If you're just joining us now go check out the introduction post which links to all parts we've covered so far. For our examples we will use the playwright-api-test-demo repository linked below.
For this guide I'm using GitHub Actions. You can think of GitHub Actions yml files which I'll provide below as your instructions on what code you want to run in the cloud, via GitHub hosted runners. I'll use GHA in place of GitHub Actions going forward. With each example there are 4 primary areas that are needed for a GHA yml file, which include:
- name - Name of the GHA that shows up in the web portal.
- on - How and when to run the GHA.
- permissions (optional) - What permissions should the hosted runners run with.
- jobs - What software/libraries and commands will be run.
I'll be walking through the two different GHA workflows I have built for this project. The first will run the full suite daily and on demand while the other one will run a subset of tests that changed from a pull request. What this article won't cover is:
- How to run your tests multiple times to check for flakiness. this can easily be implemented in the on pull request job by adding
repeat-each=5
within the npx playwright command. - How to make a GHA from another repository trigger the Playwright Tests to run on this repo. I've written about this in the past, and it's worth looking into if that is a problem you are trying to solve. This is very useful if you have your automation code in a separate repository than the web application code your testing against.
Now on with the show!
Full Suite Daily Runs
This first action is really the bread and butter of our CI (Continuous Integration) Pipeline. It will run once a day (early in the morning) to give us constant feedback as changes happen throughout the day. I like the early AM run time as I wake up to the results of the entire test suite, and can plan my morning accordingly.
Below I'll walk through the different sections of the GHA yml file, below you can see the entire workflow file.
The first sections include the name, on, and permissions blocks.
name: Daily Playwright API Checks
on:
schedule:
- cron: "0 6 * * *"
workflow_dispatch:
inputs:
base_url:
description: "URL, to run tests against"
required: true
default: https://automationintesting.online/
permissions:
contents: write
pages: write
id-token: write
The on section includes a ton of options that can be used in initiating the job. The docs show off 35 different ways to trigger a GHA as I'm writing this, I'm sure there will be more added as GHA is still a relatively new tool, as it's only bee in the wild for 5 years.
In my on section I have a schedule section which will run the job via cron, every morning at 6:00 AM. I also have a workflow_dispatch section with some inputs. This allows me to run my job adhoc and pass in a different base_url if needed.
The permission section is necessary as I want to publish my artifacts to GitHub Pages so I can view my latest run's trace file for better debugging.
The next section focuses on jobs. The first entry is the name of the job that will be run, where I also setup environment variables for the entire suite if needed. The specific environment settings were for the GHA pages step. I also have a hard timeout-minutes of 10. This will ensure that if the job is for some reason running longer than 10 minutes to time it out. I am also running this on ubuntu-latest Operating System.
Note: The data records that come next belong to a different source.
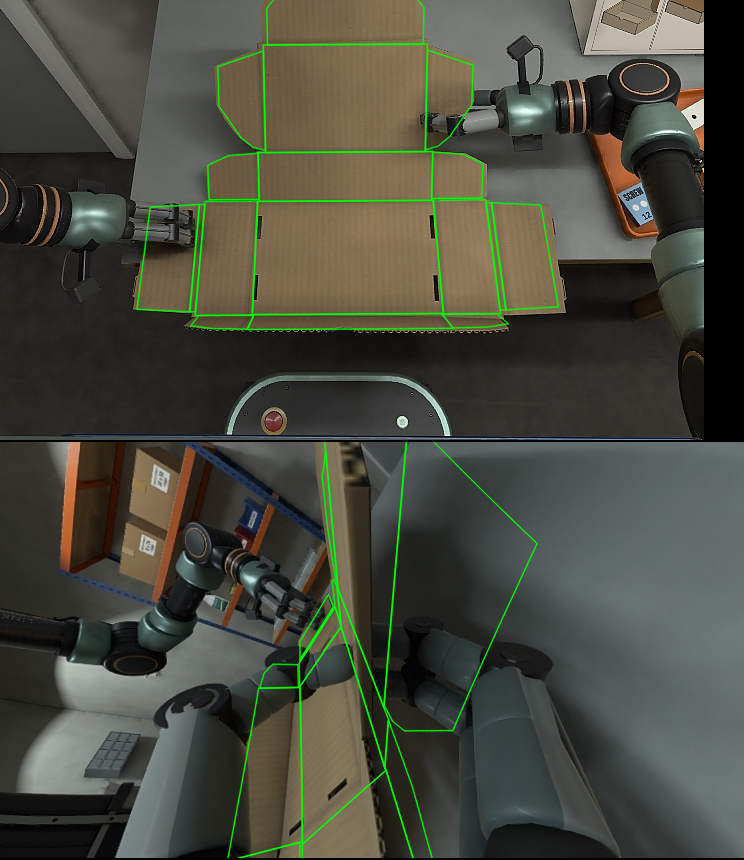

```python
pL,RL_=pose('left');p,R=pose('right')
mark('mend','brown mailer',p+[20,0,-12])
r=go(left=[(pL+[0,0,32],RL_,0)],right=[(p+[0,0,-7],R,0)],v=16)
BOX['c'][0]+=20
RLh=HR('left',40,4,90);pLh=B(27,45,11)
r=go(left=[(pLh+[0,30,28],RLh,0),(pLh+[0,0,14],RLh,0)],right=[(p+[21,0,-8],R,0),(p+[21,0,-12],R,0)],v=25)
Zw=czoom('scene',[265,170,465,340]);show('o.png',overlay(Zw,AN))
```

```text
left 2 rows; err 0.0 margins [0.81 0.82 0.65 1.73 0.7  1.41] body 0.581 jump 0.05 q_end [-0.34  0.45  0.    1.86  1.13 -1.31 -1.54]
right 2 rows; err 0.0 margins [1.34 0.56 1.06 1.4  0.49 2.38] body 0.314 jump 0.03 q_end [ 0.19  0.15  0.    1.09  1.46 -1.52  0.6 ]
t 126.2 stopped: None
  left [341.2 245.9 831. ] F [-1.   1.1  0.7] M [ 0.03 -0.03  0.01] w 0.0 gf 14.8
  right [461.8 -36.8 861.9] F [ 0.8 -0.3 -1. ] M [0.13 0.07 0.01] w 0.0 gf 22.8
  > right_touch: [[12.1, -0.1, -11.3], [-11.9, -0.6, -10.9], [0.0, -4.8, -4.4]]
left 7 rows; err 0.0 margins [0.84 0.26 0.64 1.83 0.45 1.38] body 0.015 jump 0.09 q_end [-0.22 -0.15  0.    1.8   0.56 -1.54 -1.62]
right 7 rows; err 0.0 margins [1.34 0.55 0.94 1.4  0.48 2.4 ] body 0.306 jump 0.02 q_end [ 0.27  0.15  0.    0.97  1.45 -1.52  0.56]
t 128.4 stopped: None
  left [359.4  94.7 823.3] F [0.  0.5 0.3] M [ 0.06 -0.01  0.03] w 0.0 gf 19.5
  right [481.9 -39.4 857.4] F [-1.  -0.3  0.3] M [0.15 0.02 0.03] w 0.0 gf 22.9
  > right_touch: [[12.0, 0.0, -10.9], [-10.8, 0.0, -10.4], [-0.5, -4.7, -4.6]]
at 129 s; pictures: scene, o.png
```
The final section is an env
variable where I am setting BASE_URL to the input base_url
for workflow_dispatch runs, where I specify a different URL to run against.
jobs:
playwright-automation-checks:
environment:
name: github-pages
url: ${{ steps.deployment.outputs.page_url }}
timeout-minutes: 10
runs-on: ubuntu-latest
env:
BASE_URL: ${{ github.event.inputs.base_url }}
The rest of the GHA file is all about the steps
that are run as apart of the job.
A job is a set of steps in a workflow that is executed on the same runner. Each step is either a shell script that will be executed, or an action that will be run. Steps are executed in order and are dependent on each other. Since each step is executed on the same runner, you can share data from one step to another. For example, you can have a step that builds your application followed by a step that tests the application that was built.
What's nice about steps is they are run in order, and are dependent on each other, so you can think of the steps as a list of what you want to accomplish.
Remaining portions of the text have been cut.